Private equity firm Carlyle Group LP has raised over $3 billion in commitments for a new PE fund that will have a lifespan of up to 20 years, or twice the usual PE fund life cycle, Bloomberg reported citing people familiar with the matter it didn’t name.
This would provide it flexibility to stay invested far longer than the typical three to seven years from a fund that has a lifespan of 10 years. To be sure, in rare cases PE funds tend to roll over old investments from one fund to another if they intend to hold on it for better returns.

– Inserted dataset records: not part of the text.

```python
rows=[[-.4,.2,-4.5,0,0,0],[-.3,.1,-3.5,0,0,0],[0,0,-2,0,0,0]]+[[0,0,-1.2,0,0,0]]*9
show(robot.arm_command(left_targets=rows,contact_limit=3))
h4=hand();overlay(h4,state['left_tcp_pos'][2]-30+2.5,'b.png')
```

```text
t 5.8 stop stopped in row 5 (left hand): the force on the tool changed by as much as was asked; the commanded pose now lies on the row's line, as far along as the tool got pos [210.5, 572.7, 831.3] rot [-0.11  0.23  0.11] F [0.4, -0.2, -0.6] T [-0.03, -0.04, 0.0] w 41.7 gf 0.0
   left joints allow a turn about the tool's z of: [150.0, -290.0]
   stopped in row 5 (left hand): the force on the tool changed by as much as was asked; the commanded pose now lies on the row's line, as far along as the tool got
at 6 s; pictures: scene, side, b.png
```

The new fund vehicle would allow Carlyle to try and do what other long-term investors like Warren Buffett’s Berkshire Hathaway, which doesn’t have a fixed fund structure with a conventional lifespan. Carlyle would not be able to truly replicate that strategy as unlike its own new fund, Berkshire Hathaway invests out of its balance sheet and can remain invested in perpetuity.
Carlyle’s new fund will pick up minority and majority equity interest in companies in the US as well as internationally. With co-investors, it will be able to lead equity investments of $1 billion or more.

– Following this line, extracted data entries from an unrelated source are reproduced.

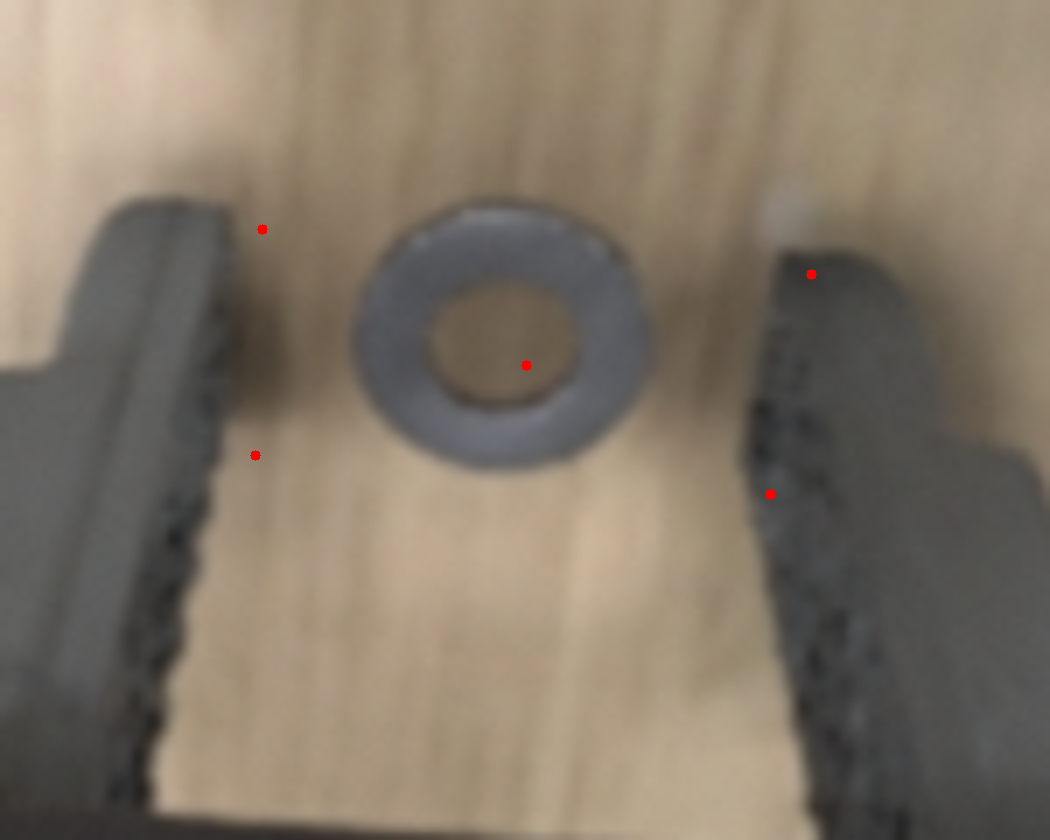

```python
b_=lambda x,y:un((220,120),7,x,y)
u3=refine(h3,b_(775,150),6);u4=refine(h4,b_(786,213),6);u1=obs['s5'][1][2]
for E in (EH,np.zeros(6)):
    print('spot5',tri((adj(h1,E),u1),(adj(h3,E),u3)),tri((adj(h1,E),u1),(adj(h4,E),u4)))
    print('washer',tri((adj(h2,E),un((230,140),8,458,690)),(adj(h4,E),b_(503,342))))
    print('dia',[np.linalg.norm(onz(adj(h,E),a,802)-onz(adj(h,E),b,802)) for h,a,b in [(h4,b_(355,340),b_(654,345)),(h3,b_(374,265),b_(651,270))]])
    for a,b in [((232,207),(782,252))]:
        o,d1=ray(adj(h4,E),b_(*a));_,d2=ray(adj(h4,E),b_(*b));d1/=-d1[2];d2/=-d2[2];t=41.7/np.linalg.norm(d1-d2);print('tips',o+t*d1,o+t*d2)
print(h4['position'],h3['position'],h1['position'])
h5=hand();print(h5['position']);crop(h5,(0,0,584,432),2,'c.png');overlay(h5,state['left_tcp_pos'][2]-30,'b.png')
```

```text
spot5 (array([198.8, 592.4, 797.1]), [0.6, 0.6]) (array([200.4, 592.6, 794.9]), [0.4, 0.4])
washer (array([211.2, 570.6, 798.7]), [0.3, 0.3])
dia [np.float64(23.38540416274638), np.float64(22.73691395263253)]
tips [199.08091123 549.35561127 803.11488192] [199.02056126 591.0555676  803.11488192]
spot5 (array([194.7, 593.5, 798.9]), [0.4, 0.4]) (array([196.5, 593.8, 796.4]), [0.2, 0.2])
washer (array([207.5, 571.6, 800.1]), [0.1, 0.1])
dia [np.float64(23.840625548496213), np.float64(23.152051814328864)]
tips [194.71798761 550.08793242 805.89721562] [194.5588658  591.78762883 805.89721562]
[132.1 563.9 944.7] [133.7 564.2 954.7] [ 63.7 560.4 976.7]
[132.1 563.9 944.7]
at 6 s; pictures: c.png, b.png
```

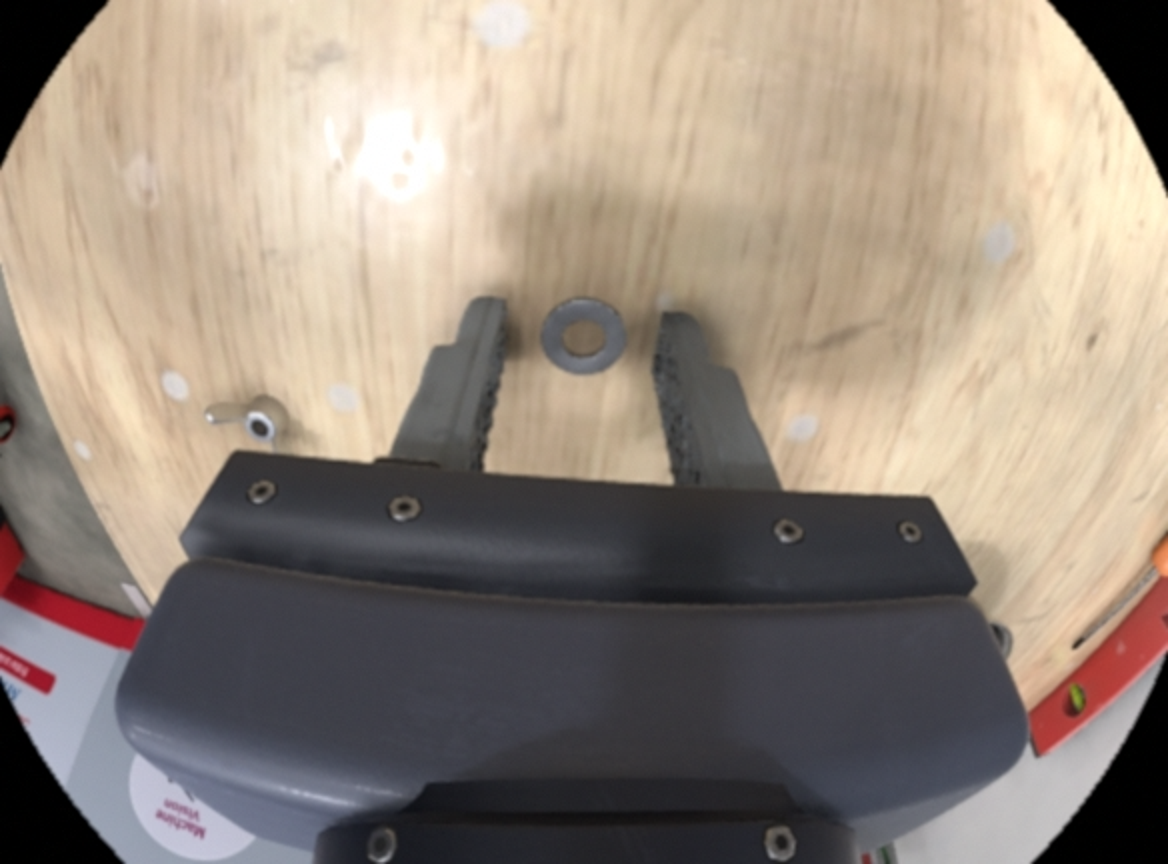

Carlyle has also built a 14-member investment team for the fund, Tyler Zachem, who joined the firm last year to co-head the group with Carlyle veteran Eliot Merrill, said in the report.
“There are businesses that need capital longer, to build themselves over an extended period, and family-owned companies that don’t want to go public in years three to five,” Merrill had told Bloomberg in a separate interaction.
However, neither of the two confirmed the amount raised by the new investment vehicle.
It couldn’t be immediately ascertained whether the firm will also invest in companies based out of Asia and, in particular, India from this new fund. An emailed query to the company’s spokesperson seeking further information didn’t elicit any response immediately.
Carlyle currently invests in India from its Asian fund.
The new fund, named Carlyle Global Partners LP, has already invested nearly $500 million in two unnamed companies in aerospace and media and communications sectors, Zachem told Bloomberg.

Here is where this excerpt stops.